作者陳鈺欣在這場講座分享了做為一位九〇年代台灣女同志的文學記憶與生命軌跡。
首先是尋找自我認同時期
考上台灣大學,這不僅是鈺欣求學的旅程,更是一位生長在台中豐原缺乏資源的同志青少女尋找同類的逃亡。
鈺欣將書名取為《盜火集》,借用了普羅米修斯將文明之火帶到人世的神話,因為一些同志文學書籍,對鈺欣而言(也是對許多同志而言)都是「救了一命的書」。

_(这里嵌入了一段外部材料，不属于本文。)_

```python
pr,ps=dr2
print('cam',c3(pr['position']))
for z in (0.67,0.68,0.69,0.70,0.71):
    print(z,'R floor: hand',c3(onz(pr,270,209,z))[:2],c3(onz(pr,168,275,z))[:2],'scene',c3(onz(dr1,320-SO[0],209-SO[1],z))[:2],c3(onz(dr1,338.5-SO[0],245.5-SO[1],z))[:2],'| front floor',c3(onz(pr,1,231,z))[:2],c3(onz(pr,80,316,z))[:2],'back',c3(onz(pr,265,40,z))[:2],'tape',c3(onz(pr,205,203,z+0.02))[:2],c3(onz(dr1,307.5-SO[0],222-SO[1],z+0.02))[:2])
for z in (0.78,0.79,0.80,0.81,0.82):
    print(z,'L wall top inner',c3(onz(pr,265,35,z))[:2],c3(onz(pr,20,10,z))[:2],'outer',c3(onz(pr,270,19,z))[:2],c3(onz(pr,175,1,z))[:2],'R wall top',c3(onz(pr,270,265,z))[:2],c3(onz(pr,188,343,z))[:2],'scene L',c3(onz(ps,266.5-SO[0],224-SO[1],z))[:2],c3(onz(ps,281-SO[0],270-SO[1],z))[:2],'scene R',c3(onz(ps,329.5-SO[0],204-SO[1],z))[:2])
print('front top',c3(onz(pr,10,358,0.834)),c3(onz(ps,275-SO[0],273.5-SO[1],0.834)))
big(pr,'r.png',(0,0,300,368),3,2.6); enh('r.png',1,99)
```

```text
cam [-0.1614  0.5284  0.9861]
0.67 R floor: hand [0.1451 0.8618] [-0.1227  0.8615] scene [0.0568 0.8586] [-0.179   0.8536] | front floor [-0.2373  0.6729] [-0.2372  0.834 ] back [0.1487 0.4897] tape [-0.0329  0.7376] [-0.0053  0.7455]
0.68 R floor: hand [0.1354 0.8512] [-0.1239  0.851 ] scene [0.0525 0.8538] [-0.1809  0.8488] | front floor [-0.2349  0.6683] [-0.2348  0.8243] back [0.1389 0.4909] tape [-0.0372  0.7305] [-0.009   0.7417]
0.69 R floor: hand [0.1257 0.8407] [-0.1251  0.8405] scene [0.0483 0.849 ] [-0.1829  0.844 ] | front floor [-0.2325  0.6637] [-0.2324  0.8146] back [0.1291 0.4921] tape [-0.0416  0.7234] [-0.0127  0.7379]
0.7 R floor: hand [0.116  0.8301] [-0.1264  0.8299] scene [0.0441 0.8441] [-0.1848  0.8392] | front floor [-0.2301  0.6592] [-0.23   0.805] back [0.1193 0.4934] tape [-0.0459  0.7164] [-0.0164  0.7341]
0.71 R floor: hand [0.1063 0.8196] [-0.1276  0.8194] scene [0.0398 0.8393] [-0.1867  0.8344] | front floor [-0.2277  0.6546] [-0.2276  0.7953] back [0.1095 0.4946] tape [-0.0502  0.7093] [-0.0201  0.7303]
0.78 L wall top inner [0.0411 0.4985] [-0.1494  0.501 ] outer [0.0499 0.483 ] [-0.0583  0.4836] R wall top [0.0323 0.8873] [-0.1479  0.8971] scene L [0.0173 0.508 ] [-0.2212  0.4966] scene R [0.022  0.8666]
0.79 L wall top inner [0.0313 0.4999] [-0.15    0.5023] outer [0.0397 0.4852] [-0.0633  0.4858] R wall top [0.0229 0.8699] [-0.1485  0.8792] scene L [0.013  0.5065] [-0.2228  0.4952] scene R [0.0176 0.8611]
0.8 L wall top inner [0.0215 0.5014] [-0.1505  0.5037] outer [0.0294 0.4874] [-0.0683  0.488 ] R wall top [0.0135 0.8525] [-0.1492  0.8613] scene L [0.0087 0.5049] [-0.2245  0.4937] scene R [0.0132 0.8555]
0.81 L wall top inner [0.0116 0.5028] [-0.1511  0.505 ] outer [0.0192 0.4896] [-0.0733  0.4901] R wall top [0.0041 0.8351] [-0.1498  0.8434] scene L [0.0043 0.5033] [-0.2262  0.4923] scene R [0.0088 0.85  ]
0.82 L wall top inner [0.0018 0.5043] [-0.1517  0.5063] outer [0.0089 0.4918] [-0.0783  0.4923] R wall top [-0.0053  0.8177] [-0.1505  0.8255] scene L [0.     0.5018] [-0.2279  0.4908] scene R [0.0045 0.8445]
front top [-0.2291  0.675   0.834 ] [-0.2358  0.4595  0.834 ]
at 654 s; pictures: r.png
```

當時的同志文學雖充滿苦澀,但卻精準地描繪了同志在社會禁忌下的生存困境。
而邱妙津的《鱷魚手記》不僅是心靈的慰藉,更成為了初到台北的女同志的「台北地圖」。
除了文學,加入社團浪達社,以及出入當時的地標如女巫店、BBS站,也都成為了女同志群體尋找彼此、建立文化認同的重要環節。
第二階段是結合學術與社會組織進行倡議時期
為了證明自己的價值,鈺欣自承選擇了一種非常用力的方式與社會對抗,他帶著一種「我需要當一個同性戀,所以我需要當一個菁英」的執念,認為必須考上台大、出國留學,才能理直氣壯地站在第一線告訴別人:「我是個同性戀」,然而過度用力,在鈺欣到交大讀研究所時期,終於導致身心失衡、精神崩潰。
這段慘痛的經歷卻也讓他開始學會保養自己,不再在情緒與生活中過度衝撞。
在同婚運動過後,當時在社團的許多夥伴,如今仍在各個組織中為同志權益努力著。而鈺欣則將目前的自己定位在「第三波同志運動」--回歸個人日常生活。
他引用總統蔡英文在2018年反同公投後的一段話:「民主社會最可貴的地方,不是每個人都同意彼此,而是即使不同意,我們仍然願意承認對方是這個社會的一份子。」
經歷過700萬張不同意票的失落,再到2019年同婚專法通過,他認為第三波運動的精神,好好地吃飯、好好地上下班、在社會中維持一個穩定的位置,這即是一種將同志平權徹底落實在日常之中的方式。